Notre ultime décision de déployer nos connaissances doit être fulgurante, sans faille et sans hésitation, toute résistence sera fatale pour notre sécurité.

Cette réalité est avant tout un ensemble incontournable de plusieurs axes, à savoir : la technique de l'auto-défense, la formation physique, mais aussi et surtout les techniques fondamentales qu'il faut pratiquer avec assiduité et persévérance.

Les armes

 

Depuis tout temps l'être humain a essayé de se nourrir et de se protéger par l'usage d'objets prolongeant la main. Se faisant il a créé l'arme.

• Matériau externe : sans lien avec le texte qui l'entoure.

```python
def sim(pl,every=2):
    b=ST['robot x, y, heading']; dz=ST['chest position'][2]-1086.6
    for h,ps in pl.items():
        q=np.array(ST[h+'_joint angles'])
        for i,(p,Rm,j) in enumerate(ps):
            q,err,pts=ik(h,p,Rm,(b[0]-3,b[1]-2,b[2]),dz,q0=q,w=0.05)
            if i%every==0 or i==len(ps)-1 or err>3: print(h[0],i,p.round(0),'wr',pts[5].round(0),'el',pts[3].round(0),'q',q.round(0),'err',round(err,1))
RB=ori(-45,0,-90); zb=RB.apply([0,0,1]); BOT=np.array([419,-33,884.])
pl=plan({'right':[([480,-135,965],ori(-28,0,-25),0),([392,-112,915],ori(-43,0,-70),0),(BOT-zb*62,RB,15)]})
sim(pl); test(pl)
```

Pour chasser un animal sauvage et assurer sa subsistance ou bien pour défendre son foyer contre des brigands, les armes étaient plus efficaces que les mains nues et les pieds.
Les armes ont évolué en fonction de l'évolution de la maîtrise du feu et de la forge pour les armes en métal qu'elles soient tranchantes ou non, ainsi qu'en fonction du contexte historico-culturel, locatif et socio-professionnel comme le bâton long pour les porteurs d'eau ou les conducteurs de barques, certains couteaux, comme les Song Diêp Dao, pour les bouchers, etc... D'autres armes ont été développées dans le cadre militaire.

Certains historiens des arts martiaux, toutes origines confondues, pensent qu'un certain nombre de quyêns sont à l'origine fait pour l'entraînement aux armes, comme par exemple "Quan Ky Môt" pour le Bong.
Aujourd'hui le travail des armes se fait dans un contexte de connaissance culturelle et d'amélioration de sa capacité de coordination gestuelle par l'utilisation d'un engin extérieur.
On développe l'habileté motrice, la dextérité, comme le ferait un compagnon maîtrisant à un niveau élevé l'outil de son métier.

En Qwan Ki Do, l'origine des armes est à la fois chinoise et vietnamienne.
Du courant chinois, on retrouve les 18 armes de bases et du courant vietnamien des armes plutôt d'origine agraire, comme le Long Gian ou le Môc Can, ou venant de métiers spécifiques comme les truelles.

Maître Pham Xuân Tong dispense son enseignement en quatre catégories d'armes :

  • Les armes en bois
  • Les armes articulées
  • Les armes tranchantes
  • Les armes de jet


On pourrait ajouter une cinquième catégorie : les armes dites "rares" soient parce qu'elles revêtent un caractère dangereux ou bien parce que leur maniement demande des qualités psycho-physiques particulières.

Voici le nom de toutes les armes enseignées :
Bong, Song Côt, Môc Guom, Môc Can, Long Gian, Tâm Thiêt Gian, Cuu Khuc, Guom, Kiêm, Dai Dao, Ma Dao, Ma Tau, Song Yên Dao, Song Diêp Dao, Thuong, Song Cau

Pour en savoir plus, consultez la rubrique Armes

Techniques de casse au Qwan Ki Do

 

Cette discipline présente plusieurs aspects :

. Le Ngoai Luc qui consiste à briser des matériaux divers à l'aide d'éléments naturels du corps (tête, mains, coudes, pieds, tibias,...) mais aussi, à un certain niveau, à résister à la casse d'un matériel sur une partie du corps.

. L'entrainement de l'énergie interne Nôi Luc qui pourra orienter le pratiquant vers différentes applications comme supporter aussi bien le froid que la forte chaleur, ou alléger le corps pour marcher sans bruit (Dê Khi), ou encore alourdir son corps (Thiên Cân Truy), ou escalader un mur lisse (Bich Hô Du Tuong)...

. A un niveau plus élevé, briser à distance un objectif choisit (Da Chuong) ou pratiquer le Diêm Huyêt : science médicale traditionnelle qui consiste à frapper à des endroits précis du corps, pour perturber ou détruire les méridiens de l'adversaire et de le condamner à une mort lente (à ne pas confondre avec la frappe des points sensibles ou mortels du corps). Pascal Fauliot a relaté dans son livre "Les contes des Arts Martiaux" (Ed. Albien Michel) un conte sur cette merveilleuse science médicale, qu'aujourd'hui malheureusement peu de Grand Maître possède.